If you're going to be using MindMeld often, we recommend you do the virtualenv installation and setup all dependencies locally. That will provide the optimal performance and experience. But if you want to get a taste of MindMeld with minimal effort, you can get started quickly using Docker.

Install with Docker

In the Docker setup, we use Docker only for running MindMeld dependencies, namely, Elasticsearch and the Numerical Parser service. The developer will then use their local machine to run the MindMeld project.

1. Pull and run Docker container

Note

The following instruction references our docker container with Elasticsearch 7 which is a requirement for leveraging semantic embedding. mindmeldworkbench/dep:latest is still available with an older version of Elasticsearch.

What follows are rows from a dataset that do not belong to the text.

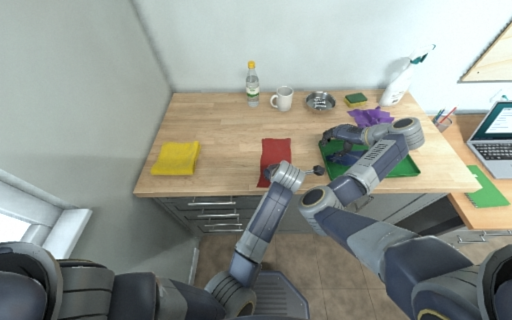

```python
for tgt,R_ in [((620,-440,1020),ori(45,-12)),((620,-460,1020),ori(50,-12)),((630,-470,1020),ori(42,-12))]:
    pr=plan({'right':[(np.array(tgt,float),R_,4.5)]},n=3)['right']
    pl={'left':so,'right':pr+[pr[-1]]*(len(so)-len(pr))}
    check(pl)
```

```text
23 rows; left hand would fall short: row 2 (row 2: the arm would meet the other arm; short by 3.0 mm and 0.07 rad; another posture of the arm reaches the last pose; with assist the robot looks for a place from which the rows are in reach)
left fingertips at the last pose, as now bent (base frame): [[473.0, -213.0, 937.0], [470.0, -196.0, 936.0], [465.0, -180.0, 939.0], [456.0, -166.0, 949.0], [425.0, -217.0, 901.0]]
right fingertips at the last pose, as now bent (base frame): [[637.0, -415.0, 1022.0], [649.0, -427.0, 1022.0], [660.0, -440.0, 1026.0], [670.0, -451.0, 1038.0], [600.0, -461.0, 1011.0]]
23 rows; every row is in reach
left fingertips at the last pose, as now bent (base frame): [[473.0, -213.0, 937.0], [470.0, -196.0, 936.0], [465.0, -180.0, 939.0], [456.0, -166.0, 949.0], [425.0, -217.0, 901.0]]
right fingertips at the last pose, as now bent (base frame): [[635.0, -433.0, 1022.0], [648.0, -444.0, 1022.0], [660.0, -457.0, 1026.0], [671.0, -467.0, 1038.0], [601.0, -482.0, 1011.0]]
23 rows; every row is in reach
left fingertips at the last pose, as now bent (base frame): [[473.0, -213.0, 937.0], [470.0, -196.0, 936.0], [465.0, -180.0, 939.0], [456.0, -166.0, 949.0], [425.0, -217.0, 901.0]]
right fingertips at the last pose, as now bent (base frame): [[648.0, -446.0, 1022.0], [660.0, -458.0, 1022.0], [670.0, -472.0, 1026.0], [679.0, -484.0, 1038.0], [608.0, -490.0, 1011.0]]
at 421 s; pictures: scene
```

  1. First, install Docker, and run it.
  2. Then, open a terminal (shell) and run these commands:
docker pull mindmeldworkbench/dep:es_7
docker run -ti -d -p 0.0.0.0:9200:9200 -p 0.0.0.0:7151:7151 -p 0.0.0.0:9300:9300 mindmeldworkbench/dep:es_7

2. Install prerequisites

Next, we install python, pip and virtualenv on the local machine using a script we made. These are pre-requisite libraries needed for most python projects. Currently, the script works for Mac and Ubuntu 16/18 operating systems:

bash -c "$(curl -s  https://raw.githubusercontent.com/cisco/mindmeld/master/scripts/mindmeld_lite_init.sh)"

If you encounter any issues, see Troubleshooting.

3. Set up a virtual environment

To prepare an isolated environment for MindMeld installation using virtualenv, follow the following steps.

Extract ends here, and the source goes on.